Menurut penyidik, LMI diduga meminta saksi berinisial YCS dan RD mendirikan perusahaan sebagai sarana menjual food tray kepada calon mitra SPPG dengan harga yang telah ditentukan.
“Dalam harga tersebut itu ada bagian kepada saudara LMI untuk supaya titik tersebut di-approve atau disetujui dengan penjualan ompreng itu,” ujar Syarief.
Penyidik selanjutnya menahan LMI di Rumah Tahanan Salemba Cabang Kejaksaan Negeri Jakarta Selatan selama 20 hari ke depan.
“Kepada yang bersangkutan disangkakan Pasal 12 huruf A, huruf B, dan huruf E Undang-Undang Tindak Pidana Korupsi juncto Undang-Undang Nomor 1 Tahun 2023,” kata Syarief.

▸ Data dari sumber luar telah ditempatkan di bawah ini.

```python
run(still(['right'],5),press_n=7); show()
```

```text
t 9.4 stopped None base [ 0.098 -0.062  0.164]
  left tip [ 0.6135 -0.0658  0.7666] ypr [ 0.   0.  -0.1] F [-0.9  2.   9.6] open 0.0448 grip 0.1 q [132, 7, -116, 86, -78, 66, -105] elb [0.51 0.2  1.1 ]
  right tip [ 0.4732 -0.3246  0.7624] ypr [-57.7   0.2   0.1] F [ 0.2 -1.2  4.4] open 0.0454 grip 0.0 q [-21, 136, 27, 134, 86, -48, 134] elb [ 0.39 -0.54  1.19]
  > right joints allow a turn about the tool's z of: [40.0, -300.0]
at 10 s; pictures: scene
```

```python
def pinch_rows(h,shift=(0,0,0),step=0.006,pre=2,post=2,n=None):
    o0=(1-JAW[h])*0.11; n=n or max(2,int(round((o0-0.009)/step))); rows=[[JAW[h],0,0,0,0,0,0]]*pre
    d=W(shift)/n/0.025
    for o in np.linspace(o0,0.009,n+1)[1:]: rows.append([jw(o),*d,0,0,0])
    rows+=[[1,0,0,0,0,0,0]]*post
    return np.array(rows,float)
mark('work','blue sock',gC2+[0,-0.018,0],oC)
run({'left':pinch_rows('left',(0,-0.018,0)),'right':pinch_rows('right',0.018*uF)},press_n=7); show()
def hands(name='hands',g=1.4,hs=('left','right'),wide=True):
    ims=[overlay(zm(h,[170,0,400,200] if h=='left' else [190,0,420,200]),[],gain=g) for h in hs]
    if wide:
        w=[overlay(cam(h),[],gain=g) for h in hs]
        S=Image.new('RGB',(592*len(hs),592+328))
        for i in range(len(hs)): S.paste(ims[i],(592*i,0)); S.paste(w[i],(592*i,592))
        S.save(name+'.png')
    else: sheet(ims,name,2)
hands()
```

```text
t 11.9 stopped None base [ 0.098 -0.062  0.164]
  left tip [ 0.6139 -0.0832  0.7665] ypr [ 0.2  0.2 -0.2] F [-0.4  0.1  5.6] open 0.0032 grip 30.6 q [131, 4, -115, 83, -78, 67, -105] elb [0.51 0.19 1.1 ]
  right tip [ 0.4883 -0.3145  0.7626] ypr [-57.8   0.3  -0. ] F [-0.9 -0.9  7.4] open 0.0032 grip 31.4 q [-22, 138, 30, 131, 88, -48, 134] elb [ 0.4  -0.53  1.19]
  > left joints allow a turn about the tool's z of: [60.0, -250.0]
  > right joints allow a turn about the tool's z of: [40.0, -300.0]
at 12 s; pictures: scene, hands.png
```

Penetapan Tersangka Dinilai Langkah Langka
Zaenur Rohman juga mengapresiasi langkah Kejaksaan Agung yang menetapkan seorang perwira tinggi Polri aktif sebagai tersangka dalam perkara korupsi. Menurutnya, langkah tersebut merupakan peristiwa yang jarang terjadi dalam penegakan hukum di Indonesia.
“Ini hampir tidak pernah. Kejaksaan tidak pernah menersangkakan anggota polisi aktif berpangkat perwira tinggi. Ini merupakan satu prestasi,” tandasnya.

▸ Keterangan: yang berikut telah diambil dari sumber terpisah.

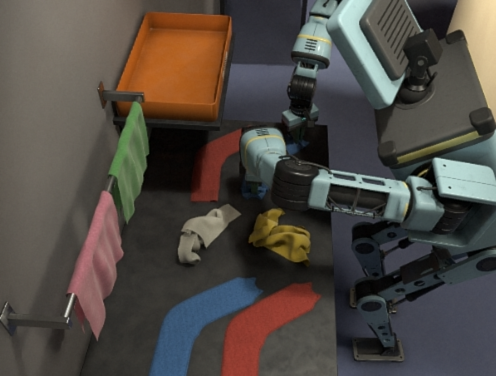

Dalam perkara dugaan korupsi tata kelola program MBG periode 2025–2026, Kejaksaan Agung telah menetapkan tujuh tersangka, yakni mantan Kepala BGN Dadan Hindayana, mantan Wakil Kepala BGN Sony Sonjaya, mantan Wakil Kepala BGN Lodewyk Pusung, pihak swasta Asep Yusuf Somantri, Komisaris PT Yasa Artha Trimanunggal Andri Mulyono, Ketua Yayasan Indonesia Food Security Review Glory Harimas Sihombing, serta Sekretaris Deputi Bidang Promosi dan Kerja Sama BGN Brigadir Jenderal Polisi Lalu Muhammad Iwan Mahardan.